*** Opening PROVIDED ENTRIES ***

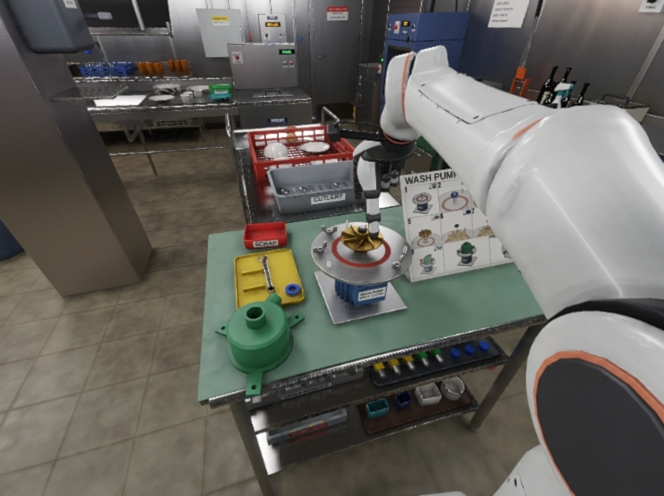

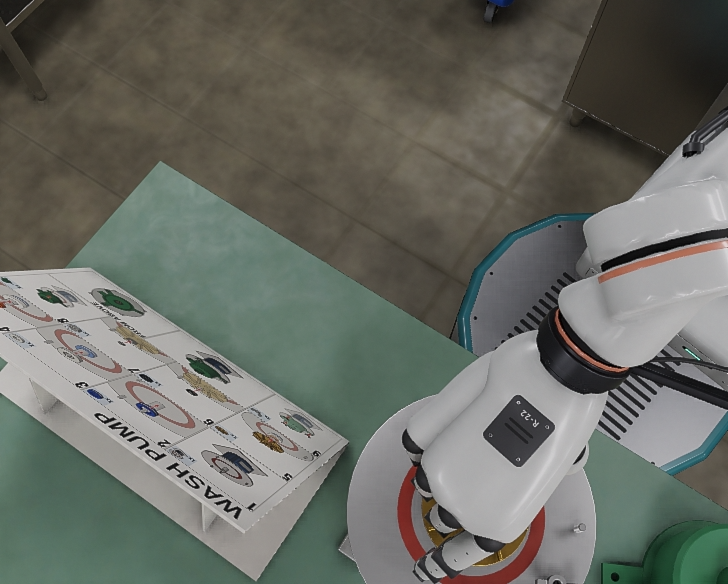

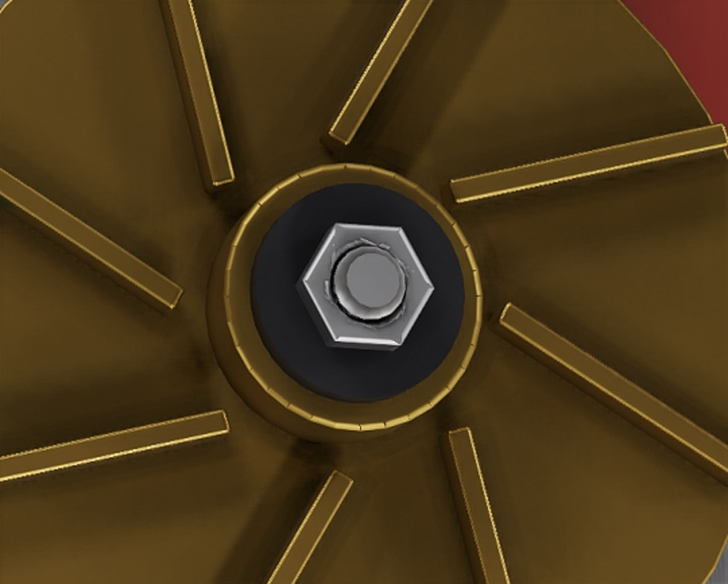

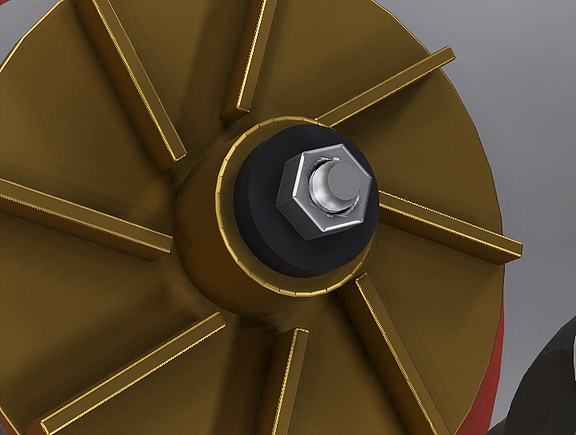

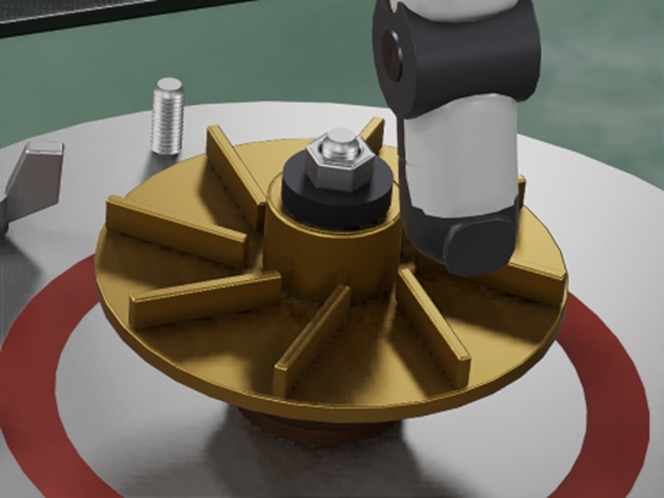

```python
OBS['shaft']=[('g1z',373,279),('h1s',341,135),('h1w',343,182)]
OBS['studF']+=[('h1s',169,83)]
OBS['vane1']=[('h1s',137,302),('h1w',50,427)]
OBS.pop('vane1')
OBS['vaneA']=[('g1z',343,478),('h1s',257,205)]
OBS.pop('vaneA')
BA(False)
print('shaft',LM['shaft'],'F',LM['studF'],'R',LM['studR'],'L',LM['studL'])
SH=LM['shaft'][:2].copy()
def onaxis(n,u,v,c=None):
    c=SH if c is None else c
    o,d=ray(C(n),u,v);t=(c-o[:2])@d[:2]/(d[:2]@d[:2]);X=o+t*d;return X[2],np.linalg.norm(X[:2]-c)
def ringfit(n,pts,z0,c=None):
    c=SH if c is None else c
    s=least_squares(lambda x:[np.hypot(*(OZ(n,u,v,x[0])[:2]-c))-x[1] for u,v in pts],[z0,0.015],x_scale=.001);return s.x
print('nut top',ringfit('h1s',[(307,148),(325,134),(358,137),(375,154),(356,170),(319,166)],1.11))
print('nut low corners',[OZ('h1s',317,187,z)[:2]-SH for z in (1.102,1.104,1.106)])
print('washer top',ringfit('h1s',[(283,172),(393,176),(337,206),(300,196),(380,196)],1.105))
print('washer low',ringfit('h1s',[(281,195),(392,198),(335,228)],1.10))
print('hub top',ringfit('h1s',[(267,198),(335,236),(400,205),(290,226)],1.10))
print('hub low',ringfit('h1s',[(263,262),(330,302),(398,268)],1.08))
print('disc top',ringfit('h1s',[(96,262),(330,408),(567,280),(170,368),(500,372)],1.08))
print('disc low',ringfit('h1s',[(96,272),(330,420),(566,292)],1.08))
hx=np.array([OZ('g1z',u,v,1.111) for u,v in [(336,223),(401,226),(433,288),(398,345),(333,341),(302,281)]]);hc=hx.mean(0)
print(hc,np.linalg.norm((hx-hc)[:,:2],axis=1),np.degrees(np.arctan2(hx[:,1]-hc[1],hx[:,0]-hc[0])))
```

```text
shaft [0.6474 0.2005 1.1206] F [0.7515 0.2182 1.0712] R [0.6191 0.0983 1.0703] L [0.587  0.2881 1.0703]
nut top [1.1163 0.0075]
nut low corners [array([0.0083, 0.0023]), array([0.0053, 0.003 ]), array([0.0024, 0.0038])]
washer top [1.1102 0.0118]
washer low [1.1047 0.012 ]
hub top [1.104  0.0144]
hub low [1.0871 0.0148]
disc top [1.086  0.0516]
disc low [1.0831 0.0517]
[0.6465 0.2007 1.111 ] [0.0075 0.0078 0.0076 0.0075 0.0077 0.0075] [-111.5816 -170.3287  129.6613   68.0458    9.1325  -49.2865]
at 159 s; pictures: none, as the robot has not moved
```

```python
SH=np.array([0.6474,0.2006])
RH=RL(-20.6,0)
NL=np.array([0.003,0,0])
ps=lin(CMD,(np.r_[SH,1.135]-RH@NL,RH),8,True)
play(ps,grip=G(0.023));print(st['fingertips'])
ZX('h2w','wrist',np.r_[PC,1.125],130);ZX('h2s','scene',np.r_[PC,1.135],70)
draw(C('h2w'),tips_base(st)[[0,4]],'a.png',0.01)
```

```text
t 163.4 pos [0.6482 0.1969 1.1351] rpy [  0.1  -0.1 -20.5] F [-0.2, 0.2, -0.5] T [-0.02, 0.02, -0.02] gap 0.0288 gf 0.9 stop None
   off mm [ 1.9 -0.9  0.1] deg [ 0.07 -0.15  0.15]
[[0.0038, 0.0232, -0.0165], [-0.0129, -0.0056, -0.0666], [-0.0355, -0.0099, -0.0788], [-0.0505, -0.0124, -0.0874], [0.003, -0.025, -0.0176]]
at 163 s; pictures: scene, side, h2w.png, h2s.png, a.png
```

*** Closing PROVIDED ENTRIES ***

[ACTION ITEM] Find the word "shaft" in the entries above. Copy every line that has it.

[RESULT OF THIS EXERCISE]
OBS['shaft']=[('g1z',373,279),('h1s',341,135),('h1w',343,182)]
print('shaft',LM['shaft'],'F',LM['studF'],'R',LM['studR'],'L',LM['studL'])
SH=LM['shaft'][:2].copy()
shaft [0.6474 0.2005 1.1206] F [0.7515 0.2182 1.0712] R [0.6191 0.0983 1.0703] L [0.587  0.2881 1.0703]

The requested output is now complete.